Robotic process automation is an automation technology involving a bot, or your own AI workforce. Unlike conventional automation tools, RPA uses the graphical user interface (GUI), which allows your computer to “watch” your action and repeat after you. You merely show, not tell, what is to be done. You do not have to speak in a complicated machine language to make yourself understood. The application will mimic the task repetitively. This is simple yet powerful.

There are four kinds of RPA, listed below in the ascending order of sophistication and specialisation.

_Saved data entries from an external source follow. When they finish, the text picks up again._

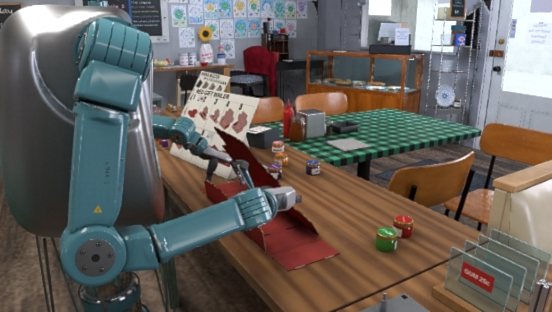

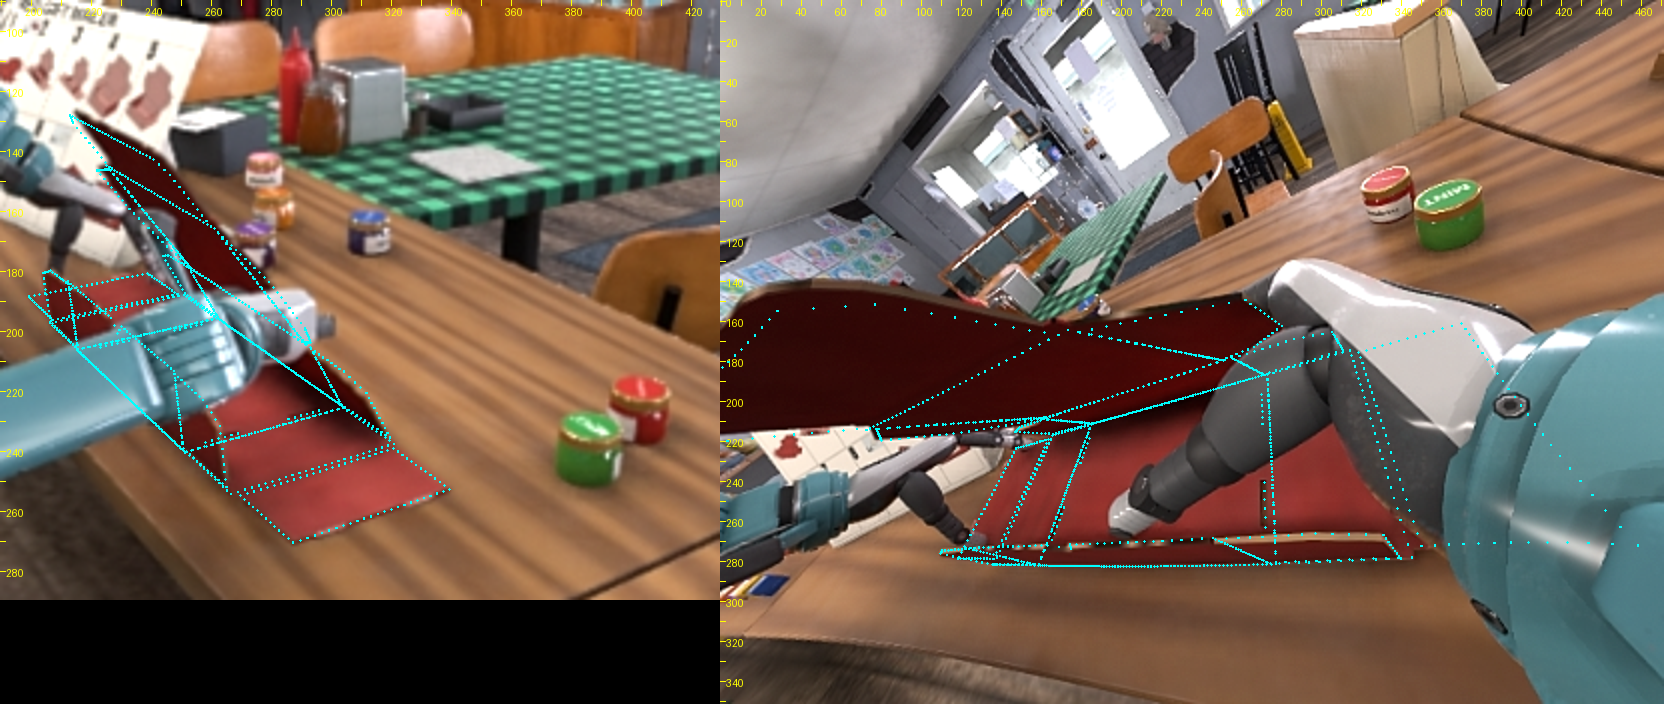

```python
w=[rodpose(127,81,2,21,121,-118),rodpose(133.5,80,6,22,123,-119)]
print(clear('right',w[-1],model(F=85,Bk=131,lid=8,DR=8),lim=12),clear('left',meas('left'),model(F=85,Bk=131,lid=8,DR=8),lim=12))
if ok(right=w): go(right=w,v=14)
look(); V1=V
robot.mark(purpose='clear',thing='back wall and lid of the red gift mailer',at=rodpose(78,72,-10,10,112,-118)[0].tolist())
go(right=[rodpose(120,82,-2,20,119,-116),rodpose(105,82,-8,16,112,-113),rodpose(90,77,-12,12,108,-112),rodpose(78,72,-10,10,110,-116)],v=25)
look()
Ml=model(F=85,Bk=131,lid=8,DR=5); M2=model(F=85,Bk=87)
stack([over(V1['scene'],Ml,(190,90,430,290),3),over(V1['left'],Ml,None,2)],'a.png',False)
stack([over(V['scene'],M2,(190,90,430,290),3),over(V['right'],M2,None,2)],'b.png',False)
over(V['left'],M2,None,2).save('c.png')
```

  1. Web scraping software: collects data and saves it into a structured, processable format
  2. Templatised software: provides a kit with which specialist programmers can build a bot that delivers beyond data collection and synthesis
  3. Enterprise-level software: scalable, reusable, and can automate large business operations
  4. Sector-specific software: customised to a particular and complex procedure, eg accounting

In this guide, we are going to try the basic web scraping. The RPA platform I will use is called Automation Anywhere, but there are also other providers like Blue Prism, UIPath, and so on. You might want to consider the scale and the complexity of automation you aim to achieve when choosing a bot provider, but community editions should suffice in most cases and are available free of charge.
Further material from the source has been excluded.